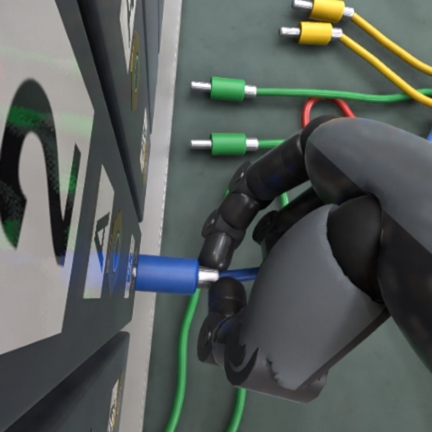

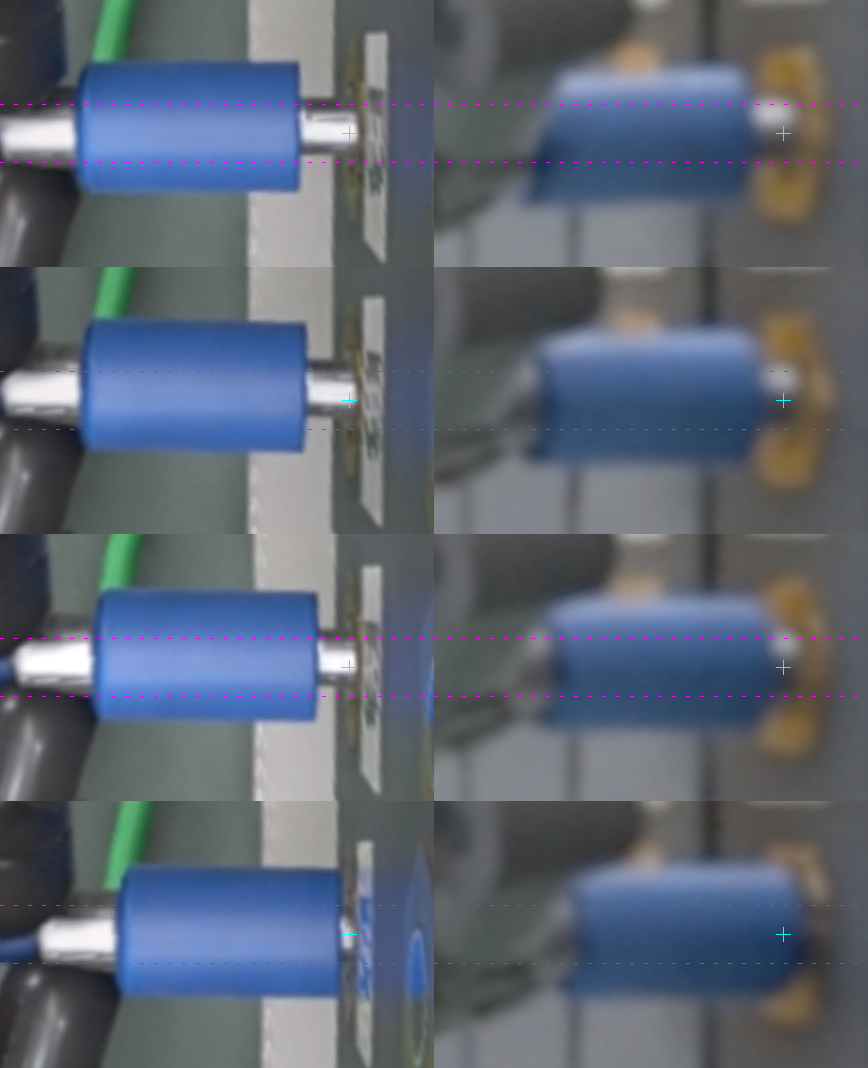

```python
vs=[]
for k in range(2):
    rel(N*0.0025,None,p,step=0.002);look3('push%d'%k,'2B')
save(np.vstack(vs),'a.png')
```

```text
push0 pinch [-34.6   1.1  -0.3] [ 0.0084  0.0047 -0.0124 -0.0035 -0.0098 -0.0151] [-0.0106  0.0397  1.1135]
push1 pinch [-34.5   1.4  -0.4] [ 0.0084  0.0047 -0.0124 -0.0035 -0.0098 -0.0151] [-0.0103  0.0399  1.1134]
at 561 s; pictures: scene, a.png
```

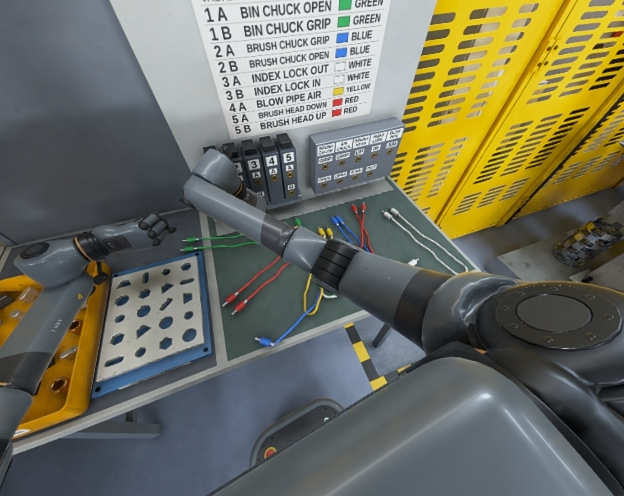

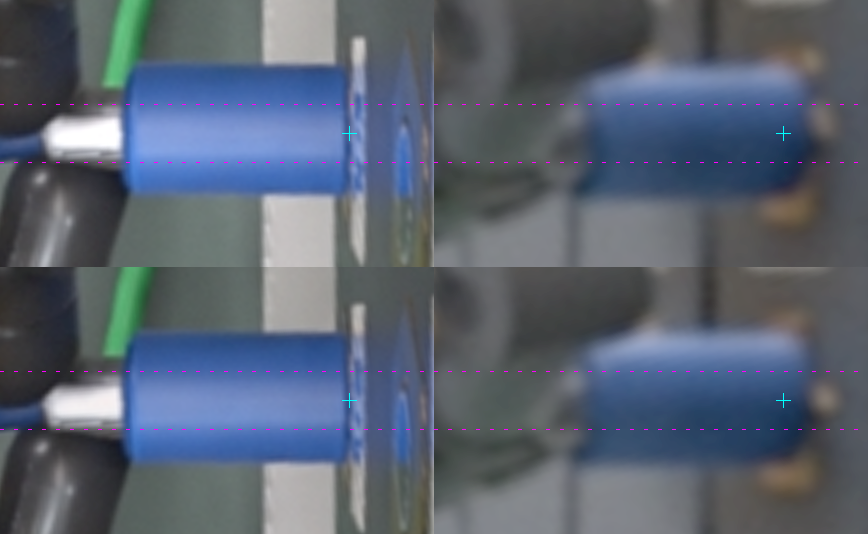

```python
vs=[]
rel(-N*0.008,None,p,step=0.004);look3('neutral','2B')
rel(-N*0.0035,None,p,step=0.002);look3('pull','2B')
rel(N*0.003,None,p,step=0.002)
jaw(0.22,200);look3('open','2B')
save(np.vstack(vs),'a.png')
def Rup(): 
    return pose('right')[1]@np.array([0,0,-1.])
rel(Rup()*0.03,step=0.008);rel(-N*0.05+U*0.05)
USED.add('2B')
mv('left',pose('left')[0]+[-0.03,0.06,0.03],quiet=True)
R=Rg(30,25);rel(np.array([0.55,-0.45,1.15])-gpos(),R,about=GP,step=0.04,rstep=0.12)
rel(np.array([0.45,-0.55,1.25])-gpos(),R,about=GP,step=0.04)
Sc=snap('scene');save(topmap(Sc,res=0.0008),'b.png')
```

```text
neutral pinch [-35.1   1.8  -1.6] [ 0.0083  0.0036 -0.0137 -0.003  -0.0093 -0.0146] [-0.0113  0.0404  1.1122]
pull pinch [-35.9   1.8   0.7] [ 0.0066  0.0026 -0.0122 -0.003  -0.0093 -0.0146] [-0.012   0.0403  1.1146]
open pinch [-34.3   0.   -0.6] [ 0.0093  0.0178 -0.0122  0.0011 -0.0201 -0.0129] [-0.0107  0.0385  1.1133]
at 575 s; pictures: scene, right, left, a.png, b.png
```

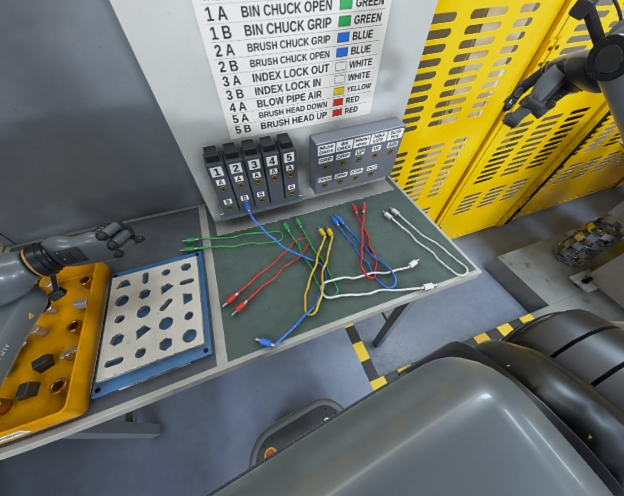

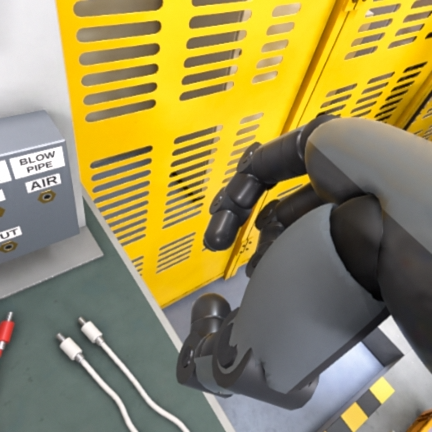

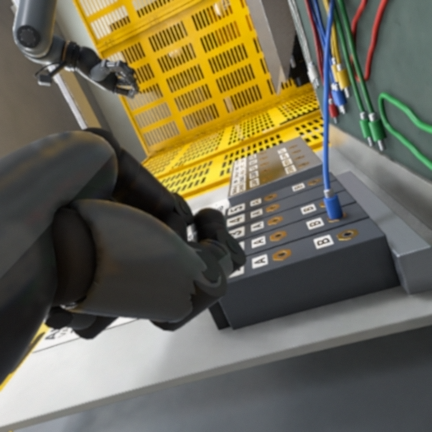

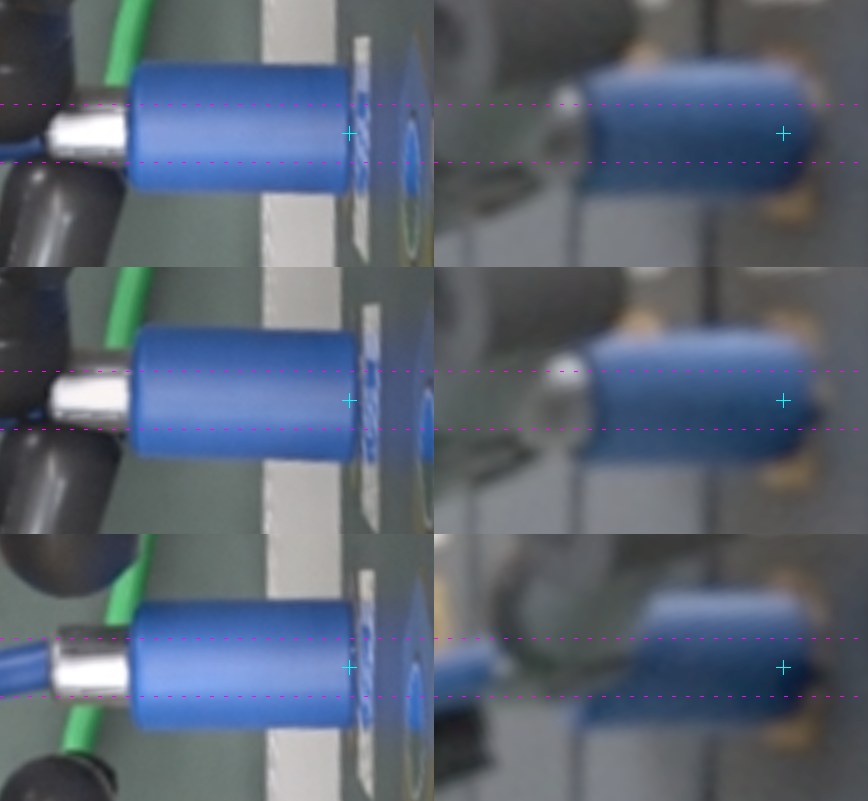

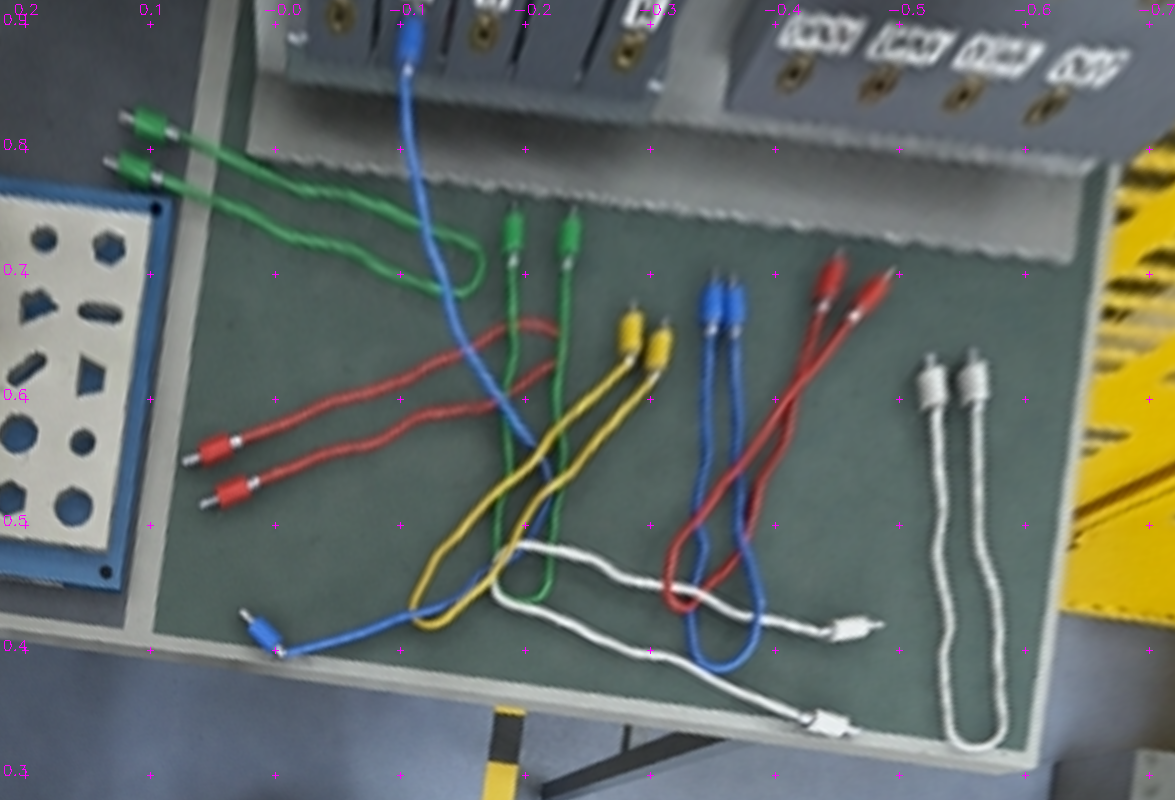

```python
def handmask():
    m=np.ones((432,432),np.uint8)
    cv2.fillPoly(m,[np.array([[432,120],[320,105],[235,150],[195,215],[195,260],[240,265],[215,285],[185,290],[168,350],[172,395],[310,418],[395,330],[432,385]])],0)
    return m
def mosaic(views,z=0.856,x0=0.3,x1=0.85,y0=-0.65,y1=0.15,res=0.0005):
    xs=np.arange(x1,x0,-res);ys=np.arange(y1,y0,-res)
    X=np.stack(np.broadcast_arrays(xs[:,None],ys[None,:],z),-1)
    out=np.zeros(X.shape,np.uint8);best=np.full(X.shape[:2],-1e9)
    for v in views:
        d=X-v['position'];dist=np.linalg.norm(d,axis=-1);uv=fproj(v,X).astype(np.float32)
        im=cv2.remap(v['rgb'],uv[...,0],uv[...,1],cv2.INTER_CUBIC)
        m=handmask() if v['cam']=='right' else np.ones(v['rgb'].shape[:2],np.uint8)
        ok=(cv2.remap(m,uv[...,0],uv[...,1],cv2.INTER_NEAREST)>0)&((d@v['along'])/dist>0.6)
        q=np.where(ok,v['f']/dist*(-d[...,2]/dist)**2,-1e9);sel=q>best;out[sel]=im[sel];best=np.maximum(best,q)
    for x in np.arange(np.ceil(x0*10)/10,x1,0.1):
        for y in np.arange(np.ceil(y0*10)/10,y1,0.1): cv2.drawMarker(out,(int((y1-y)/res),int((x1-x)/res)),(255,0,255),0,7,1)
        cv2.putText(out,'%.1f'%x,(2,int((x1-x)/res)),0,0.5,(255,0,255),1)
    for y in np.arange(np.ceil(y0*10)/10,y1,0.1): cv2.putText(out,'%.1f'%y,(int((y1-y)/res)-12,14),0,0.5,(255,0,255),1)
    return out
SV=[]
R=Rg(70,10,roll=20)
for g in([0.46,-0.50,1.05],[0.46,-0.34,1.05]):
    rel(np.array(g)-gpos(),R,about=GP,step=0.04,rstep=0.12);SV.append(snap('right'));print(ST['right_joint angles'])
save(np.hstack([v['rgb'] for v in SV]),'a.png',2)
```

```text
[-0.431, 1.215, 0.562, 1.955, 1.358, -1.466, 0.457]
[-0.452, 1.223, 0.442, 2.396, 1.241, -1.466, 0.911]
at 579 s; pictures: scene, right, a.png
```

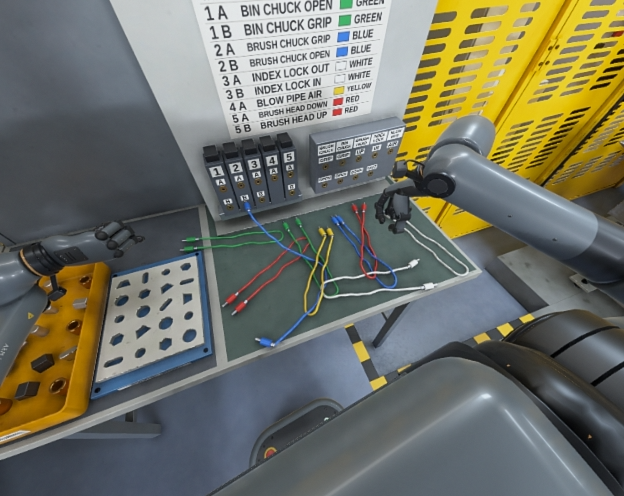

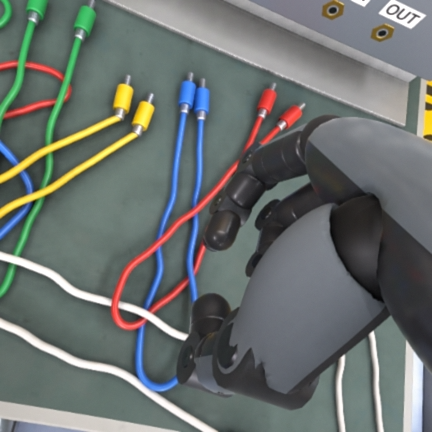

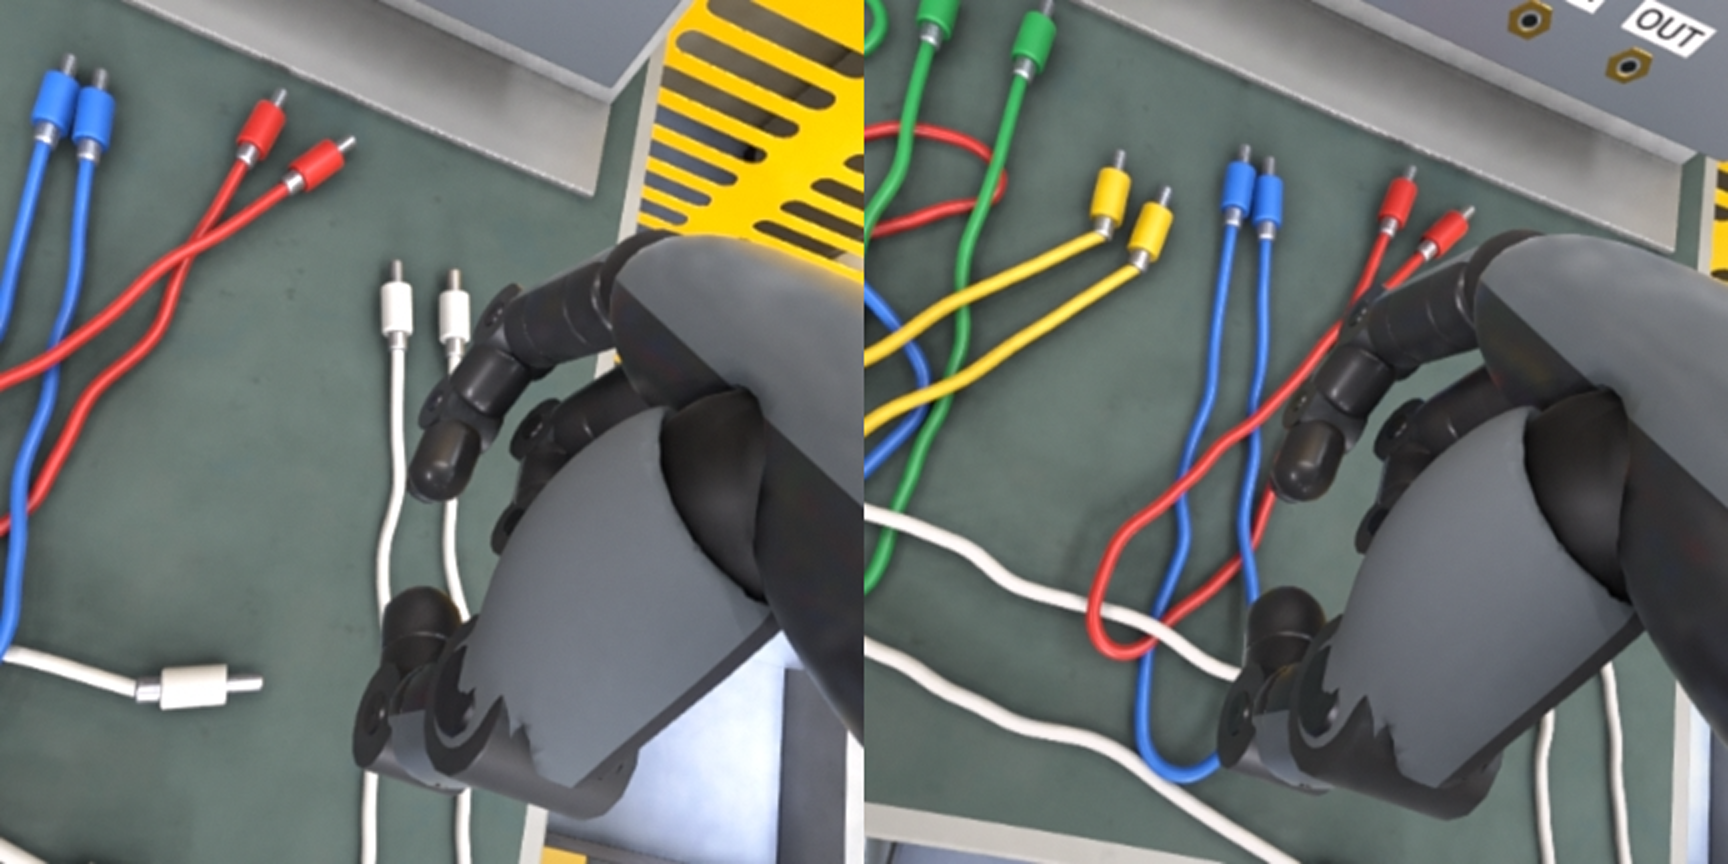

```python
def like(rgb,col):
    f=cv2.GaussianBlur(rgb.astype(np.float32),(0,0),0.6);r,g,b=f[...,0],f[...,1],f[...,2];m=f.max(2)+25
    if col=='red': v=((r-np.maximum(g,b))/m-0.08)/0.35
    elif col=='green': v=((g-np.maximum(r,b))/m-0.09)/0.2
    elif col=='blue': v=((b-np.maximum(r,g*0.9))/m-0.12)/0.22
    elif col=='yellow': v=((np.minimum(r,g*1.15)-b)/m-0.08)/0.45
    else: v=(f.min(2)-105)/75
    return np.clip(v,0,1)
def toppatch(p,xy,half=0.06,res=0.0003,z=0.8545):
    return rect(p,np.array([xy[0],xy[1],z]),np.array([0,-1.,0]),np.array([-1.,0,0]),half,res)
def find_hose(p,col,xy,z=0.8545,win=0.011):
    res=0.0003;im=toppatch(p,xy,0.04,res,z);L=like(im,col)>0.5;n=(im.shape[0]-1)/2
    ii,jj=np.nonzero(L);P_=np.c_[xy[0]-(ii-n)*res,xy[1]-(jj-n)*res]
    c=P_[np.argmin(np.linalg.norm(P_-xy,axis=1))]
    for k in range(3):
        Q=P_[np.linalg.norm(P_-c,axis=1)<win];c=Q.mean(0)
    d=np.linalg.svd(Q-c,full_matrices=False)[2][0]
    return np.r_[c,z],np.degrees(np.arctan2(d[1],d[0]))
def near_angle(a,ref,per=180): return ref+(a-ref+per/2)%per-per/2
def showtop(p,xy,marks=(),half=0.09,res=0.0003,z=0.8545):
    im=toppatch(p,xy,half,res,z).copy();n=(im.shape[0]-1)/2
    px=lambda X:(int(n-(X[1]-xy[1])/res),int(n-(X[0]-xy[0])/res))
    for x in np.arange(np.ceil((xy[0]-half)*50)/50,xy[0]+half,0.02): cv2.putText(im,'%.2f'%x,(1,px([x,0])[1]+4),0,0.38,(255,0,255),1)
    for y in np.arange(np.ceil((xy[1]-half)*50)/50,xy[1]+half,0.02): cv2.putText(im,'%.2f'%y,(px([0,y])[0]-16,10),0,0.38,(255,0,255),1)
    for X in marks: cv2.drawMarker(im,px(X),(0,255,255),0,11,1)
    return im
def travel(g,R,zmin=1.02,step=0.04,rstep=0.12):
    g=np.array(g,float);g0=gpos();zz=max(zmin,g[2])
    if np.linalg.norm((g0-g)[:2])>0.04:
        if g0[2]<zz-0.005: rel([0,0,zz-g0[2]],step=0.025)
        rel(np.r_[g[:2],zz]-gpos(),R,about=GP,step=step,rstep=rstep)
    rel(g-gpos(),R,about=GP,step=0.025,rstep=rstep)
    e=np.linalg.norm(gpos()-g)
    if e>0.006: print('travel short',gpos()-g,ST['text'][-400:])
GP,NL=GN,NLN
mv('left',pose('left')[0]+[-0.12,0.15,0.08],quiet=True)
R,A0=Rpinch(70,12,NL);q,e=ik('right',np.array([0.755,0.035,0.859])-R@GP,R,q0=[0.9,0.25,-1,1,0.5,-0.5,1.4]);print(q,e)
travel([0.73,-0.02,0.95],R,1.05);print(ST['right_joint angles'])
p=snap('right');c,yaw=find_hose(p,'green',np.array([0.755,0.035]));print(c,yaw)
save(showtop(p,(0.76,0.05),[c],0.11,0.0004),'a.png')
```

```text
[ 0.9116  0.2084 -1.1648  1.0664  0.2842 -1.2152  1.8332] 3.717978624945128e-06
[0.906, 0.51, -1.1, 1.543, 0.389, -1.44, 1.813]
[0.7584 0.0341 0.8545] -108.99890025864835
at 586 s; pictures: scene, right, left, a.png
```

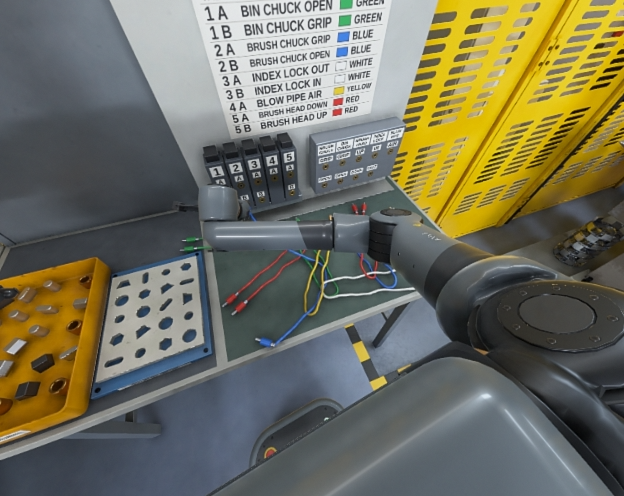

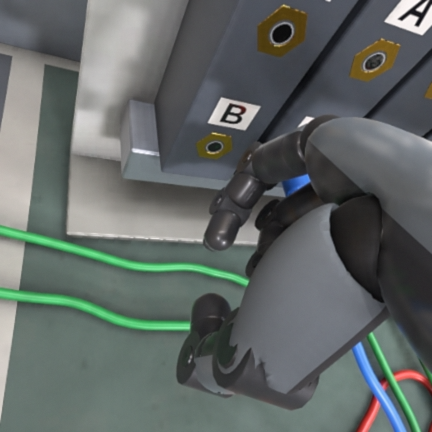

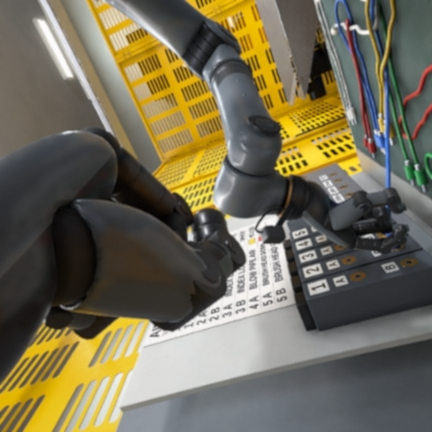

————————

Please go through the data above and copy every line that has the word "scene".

at 561 s; pictures: scene, a.png
Sc=snap('scene');save(topmap(Sc,res=0.0008),'b.png')
at 575 s; pictures: scene, right, left, a.png, b.png
at 579 s; pictures: scene, right, a.png
at 586 s; pictures: scene, right, left, a.png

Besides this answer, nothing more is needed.